A successful constitution will prevent the centralization of power, not facilitate it.

Jack Elbaum
Jack Elbaum

n December 5, 1936, history was made in Moscow when the Eighth Congress of Soviets approved and Joseph Stalin signed the Soviet Constitution of 1936.

Also known as the “Stalin Constitution,” the document was hailed by Soviet leaders as “the most democratic in the world.” It was indeed a revolutionary document — and not even primarily because of its openly socialist ideology. What made it so striking was that it granted more rights — civic, political, and personal — than almost any Western constitution did (or does today, for that matter). Forget the universal right to vote, the five freedoms granted in the First Amendment of the US Constitution, or the right to privacy; the Soviet Constitution guaranteed all of that and more. There was the right to “rest and leisure,” “the right to maintenance in old age and also in the case of sickness or loss of capacity to work,” and the ”right to employment and payment for their work in accordance with its quantity and quality.”

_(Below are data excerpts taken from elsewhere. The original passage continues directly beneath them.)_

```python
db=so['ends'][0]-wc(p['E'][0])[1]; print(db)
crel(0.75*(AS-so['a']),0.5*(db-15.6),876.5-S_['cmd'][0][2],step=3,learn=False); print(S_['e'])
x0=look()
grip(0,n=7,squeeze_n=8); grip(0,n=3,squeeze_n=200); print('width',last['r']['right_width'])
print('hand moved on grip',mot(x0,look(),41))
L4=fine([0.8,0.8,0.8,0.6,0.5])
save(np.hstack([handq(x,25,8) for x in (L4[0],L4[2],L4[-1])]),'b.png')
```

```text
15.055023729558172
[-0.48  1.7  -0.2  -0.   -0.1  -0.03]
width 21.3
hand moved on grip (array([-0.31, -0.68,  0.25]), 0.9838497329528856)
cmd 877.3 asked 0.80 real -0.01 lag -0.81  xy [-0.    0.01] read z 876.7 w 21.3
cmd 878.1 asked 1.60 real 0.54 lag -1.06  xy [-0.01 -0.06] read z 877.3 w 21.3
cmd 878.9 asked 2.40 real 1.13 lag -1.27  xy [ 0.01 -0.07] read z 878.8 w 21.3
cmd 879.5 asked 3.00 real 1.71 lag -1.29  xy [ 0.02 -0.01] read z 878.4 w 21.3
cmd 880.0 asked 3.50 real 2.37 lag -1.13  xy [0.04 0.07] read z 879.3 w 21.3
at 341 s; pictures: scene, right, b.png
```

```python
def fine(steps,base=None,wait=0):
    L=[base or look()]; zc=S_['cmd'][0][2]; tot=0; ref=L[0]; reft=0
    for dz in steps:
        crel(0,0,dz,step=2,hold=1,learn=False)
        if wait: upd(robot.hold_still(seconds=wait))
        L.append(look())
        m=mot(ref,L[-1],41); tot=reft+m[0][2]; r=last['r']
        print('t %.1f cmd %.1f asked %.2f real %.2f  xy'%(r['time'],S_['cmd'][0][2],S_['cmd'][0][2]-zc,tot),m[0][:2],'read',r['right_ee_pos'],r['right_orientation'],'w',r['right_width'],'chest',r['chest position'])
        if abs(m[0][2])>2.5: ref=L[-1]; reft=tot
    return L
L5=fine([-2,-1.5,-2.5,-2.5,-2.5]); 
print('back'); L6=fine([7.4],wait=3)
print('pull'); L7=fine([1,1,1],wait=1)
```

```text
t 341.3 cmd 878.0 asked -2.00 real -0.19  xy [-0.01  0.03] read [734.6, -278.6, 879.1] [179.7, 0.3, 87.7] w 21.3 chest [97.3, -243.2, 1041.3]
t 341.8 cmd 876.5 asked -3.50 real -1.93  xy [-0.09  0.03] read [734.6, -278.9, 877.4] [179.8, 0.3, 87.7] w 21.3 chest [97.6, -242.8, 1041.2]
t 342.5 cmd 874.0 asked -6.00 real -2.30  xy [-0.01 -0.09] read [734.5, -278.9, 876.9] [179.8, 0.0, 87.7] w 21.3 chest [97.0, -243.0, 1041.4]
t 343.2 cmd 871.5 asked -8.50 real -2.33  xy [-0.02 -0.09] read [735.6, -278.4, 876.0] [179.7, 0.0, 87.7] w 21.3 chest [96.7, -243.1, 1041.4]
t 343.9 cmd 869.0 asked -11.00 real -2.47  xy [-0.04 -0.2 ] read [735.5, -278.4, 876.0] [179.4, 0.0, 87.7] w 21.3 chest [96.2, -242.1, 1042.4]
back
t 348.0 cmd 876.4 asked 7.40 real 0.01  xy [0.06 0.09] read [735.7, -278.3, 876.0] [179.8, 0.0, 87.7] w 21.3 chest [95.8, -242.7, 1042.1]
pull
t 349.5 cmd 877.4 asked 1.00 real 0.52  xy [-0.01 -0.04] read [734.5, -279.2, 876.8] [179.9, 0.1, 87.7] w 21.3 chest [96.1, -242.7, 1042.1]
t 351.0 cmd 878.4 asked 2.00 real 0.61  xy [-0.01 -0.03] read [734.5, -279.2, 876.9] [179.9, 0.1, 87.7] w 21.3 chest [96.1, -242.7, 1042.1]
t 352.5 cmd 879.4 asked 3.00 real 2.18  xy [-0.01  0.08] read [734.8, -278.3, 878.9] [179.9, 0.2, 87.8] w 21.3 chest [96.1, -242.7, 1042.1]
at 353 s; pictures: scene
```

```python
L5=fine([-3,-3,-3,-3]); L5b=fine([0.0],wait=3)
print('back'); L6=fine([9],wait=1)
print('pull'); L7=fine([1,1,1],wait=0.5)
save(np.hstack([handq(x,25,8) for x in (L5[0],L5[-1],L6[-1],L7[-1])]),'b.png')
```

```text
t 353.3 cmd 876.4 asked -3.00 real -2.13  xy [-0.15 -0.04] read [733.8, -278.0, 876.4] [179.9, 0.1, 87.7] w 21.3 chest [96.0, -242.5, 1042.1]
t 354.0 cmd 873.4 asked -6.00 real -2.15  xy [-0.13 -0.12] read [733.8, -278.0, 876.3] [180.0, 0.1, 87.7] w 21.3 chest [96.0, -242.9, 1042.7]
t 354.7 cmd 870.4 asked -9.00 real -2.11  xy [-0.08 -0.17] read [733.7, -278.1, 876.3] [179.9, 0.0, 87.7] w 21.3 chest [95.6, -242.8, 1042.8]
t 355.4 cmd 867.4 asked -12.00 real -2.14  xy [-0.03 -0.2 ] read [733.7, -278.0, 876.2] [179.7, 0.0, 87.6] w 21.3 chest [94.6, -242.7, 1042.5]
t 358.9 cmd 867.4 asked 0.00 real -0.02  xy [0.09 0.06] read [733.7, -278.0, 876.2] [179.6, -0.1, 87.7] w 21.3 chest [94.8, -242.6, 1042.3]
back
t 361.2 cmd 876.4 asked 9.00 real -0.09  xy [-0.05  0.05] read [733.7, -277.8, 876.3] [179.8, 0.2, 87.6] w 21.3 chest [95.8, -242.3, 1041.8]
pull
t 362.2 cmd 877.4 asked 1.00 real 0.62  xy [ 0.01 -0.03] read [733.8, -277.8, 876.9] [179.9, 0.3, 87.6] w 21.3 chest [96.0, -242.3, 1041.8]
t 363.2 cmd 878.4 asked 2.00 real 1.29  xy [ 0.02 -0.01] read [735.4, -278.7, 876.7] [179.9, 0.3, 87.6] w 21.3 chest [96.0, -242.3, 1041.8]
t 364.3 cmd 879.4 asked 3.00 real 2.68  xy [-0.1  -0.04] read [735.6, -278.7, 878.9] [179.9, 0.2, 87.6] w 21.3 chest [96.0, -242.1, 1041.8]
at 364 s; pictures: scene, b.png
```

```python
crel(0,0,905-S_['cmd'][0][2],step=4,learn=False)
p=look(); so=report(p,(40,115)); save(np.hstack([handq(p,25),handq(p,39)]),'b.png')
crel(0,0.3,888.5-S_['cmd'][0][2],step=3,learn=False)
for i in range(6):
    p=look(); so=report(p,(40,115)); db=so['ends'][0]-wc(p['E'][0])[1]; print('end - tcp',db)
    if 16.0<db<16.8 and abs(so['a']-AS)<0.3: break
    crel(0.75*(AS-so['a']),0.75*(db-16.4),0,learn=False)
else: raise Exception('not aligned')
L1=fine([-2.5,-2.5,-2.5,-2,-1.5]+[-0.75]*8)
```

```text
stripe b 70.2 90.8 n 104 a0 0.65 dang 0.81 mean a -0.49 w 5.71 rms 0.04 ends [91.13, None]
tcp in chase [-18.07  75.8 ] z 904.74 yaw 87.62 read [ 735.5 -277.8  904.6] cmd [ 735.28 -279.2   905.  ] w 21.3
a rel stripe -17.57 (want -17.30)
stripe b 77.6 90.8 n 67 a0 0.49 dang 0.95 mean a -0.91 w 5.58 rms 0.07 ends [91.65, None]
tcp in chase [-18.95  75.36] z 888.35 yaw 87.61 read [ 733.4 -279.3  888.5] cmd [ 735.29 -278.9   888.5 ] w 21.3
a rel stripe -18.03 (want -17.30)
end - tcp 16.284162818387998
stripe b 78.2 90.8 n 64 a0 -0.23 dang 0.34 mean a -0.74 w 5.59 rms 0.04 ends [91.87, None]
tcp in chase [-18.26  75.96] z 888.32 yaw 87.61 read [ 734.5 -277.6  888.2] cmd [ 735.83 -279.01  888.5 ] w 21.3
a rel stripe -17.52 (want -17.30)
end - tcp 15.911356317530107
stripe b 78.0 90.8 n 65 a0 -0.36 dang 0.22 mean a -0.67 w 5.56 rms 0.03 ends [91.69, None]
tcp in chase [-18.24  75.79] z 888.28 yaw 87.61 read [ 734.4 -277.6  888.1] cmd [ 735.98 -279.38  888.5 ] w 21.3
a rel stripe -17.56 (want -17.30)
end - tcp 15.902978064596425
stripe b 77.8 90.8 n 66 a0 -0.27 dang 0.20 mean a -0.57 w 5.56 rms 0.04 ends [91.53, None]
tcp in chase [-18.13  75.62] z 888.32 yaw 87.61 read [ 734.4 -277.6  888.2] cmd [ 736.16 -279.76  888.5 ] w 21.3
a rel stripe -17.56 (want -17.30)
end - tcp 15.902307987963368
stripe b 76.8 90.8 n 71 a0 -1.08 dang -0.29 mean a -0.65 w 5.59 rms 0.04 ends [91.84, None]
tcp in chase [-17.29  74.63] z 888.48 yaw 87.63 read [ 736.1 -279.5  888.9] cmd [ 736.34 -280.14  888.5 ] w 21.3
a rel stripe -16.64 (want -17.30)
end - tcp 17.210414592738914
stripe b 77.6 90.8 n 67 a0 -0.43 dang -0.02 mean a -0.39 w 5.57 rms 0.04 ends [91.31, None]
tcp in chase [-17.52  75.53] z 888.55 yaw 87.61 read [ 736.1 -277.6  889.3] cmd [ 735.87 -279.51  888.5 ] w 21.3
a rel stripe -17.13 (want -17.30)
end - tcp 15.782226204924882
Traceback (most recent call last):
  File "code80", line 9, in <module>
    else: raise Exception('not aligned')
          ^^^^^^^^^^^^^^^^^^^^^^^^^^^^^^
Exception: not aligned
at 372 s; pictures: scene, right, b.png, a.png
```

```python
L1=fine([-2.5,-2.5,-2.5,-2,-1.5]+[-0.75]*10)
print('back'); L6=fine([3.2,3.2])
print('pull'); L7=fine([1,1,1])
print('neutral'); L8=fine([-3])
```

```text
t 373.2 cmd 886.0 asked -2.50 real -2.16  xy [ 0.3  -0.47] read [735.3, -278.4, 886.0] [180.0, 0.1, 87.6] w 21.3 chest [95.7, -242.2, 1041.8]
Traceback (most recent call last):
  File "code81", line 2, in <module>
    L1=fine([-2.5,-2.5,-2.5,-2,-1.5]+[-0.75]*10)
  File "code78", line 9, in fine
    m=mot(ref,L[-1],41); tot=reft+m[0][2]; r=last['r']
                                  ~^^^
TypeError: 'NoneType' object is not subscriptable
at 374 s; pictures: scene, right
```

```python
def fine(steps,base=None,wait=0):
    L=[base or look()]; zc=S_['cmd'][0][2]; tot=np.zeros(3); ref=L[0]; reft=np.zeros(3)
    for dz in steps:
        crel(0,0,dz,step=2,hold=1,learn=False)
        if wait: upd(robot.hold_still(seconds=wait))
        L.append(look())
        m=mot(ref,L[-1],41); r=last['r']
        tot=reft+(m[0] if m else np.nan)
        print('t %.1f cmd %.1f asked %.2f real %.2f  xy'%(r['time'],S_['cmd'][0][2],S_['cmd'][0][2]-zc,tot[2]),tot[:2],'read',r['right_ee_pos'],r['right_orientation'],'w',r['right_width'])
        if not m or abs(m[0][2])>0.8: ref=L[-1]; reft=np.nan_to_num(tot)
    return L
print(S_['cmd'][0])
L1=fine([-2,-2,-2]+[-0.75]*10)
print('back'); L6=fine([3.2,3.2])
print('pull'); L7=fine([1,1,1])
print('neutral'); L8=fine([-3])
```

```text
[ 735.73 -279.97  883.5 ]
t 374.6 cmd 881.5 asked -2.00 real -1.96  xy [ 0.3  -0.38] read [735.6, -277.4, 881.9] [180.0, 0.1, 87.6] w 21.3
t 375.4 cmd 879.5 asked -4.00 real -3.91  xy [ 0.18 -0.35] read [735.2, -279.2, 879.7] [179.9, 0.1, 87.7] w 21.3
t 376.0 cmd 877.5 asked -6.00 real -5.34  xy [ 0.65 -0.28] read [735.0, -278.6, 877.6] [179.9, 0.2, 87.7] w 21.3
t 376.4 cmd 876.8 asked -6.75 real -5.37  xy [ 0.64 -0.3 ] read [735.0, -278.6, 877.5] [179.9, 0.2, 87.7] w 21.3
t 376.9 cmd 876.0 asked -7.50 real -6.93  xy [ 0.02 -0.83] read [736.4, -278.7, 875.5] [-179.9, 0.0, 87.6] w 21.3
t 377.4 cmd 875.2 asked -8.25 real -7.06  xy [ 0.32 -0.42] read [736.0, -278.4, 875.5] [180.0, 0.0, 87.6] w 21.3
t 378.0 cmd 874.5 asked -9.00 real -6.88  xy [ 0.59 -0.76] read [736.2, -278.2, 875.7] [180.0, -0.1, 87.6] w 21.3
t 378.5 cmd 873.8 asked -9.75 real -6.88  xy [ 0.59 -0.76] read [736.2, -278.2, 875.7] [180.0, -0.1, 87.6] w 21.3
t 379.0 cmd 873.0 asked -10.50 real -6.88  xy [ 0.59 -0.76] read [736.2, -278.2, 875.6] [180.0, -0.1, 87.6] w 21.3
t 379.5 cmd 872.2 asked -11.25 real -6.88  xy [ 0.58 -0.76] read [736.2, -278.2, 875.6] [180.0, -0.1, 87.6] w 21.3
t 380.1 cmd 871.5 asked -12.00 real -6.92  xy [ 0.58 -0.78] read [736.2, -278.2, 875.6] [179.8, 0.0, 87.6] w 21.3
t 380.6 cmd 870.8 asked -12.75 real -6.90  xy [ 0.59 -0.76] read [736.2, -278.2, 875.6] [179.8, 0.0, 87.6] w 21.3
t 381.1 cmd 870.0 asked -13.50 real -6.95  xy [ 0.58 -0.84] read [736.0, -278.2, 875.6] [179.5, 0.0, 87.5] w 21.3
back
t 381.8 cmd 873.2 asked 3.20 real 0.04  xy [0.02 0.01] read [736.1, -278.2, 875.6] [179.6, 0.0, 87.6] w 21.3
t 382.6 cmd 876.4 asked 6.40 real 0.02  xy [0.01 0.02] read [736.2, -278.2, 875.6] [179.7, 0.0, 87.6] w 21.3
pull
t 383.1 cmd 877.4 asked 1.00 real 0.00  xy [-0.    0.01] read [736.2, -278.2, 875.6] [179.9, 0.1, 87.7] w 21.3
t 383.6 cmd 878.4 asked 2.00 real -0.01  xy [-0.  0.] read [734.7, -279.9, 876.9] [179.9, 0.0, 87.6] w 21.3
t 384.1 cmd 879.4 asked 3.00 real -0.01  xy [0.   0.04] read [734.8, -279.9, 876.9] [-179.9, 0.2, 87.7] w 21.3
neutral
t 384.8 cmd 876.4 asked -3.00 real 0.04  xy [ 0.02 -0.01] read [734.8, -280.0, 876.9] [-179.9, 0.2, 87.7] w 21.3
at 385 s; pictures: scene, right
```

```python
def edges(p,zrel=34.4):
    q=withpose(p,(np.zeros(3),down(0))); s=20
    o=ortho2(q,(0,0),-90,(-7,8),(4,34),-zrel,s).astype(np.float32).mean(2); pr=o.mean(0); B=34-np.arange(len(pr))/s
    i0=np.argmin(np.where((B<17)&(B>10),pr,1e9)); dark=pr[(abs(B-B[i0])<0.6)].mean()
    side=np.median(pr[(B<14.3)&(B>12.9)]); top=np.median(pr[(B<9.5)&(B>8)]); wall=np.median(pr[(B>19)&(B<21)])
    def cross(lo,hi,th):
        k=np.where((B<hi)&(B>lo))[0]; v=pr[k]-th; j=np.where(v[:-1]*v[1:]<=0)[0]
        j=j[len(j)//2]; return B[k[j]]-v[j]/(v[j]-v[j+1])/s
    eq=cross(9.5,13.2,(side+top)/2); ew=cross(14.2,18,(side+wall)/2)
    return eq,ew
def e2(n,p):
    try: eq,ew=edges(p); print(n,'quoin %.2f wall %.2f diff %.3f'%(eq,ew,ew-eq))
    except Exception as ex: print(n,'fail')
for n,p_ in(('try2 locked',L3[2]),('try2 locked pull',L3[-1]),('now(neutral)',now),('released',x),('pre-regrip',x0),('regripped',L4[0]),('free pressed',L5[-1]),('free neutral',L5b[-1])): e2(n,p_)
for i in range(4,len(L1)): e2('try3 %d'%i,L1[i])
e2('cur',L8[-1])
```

Despite this new, egalitarian Constitution, the next two years were notable for its escalation of terror and Stalin’s campaign “to eliminate dissenting members of the Communist Party and anyone else he considered a threat.” Over 750,000 people were executed and more than a million were put in the Gulag (a system of forced labor camps). This period became known as the Great Purge. In subsequent decades, many more millions of people were killed in famines caused by an utterly inefficient state-run economy, while others were killed for expressing dissenting views. Citizens had no right to protest the government, join a union that was not controlled by the state, or even leave the state without express permission from the government.

All of this was done in the name of creating a better society; and it was done despite the lofty, rights-centered language of their new Constitution. In other words, despite enshrining utopia into law, the USSR ended up being one of the worst and most repressive countries in history.

The question, therefore, must be asked: how could this happen? How could the terror and brutality of the Soviet Union happen under such a seemingly progressive and forward-looking Constitution?

The answer is surprisingly simple — and also instructive for our own times.

The horrors of the USSR were able to take place, despite all of the rights included in their Constitution, for two reasons.

The first reason is that the framework the USSR Constitution outlined — and the structures it put in place — did not prevent the centralization of power. In fact, it actually did the opposite by maintaining the absolute power of the Communist Party, while also granting the government jurisdiction over basically every area of life.

However, the creation of systems designed to keep total power out of the hands of any group is both the purpose and the sign of a strong constitution. It ensures that even if some people would like to violate the rights of others — whether it be for personal gain or ideological reasons — they will not be able to because there are checks on the amount of power any individual or body can accumulate.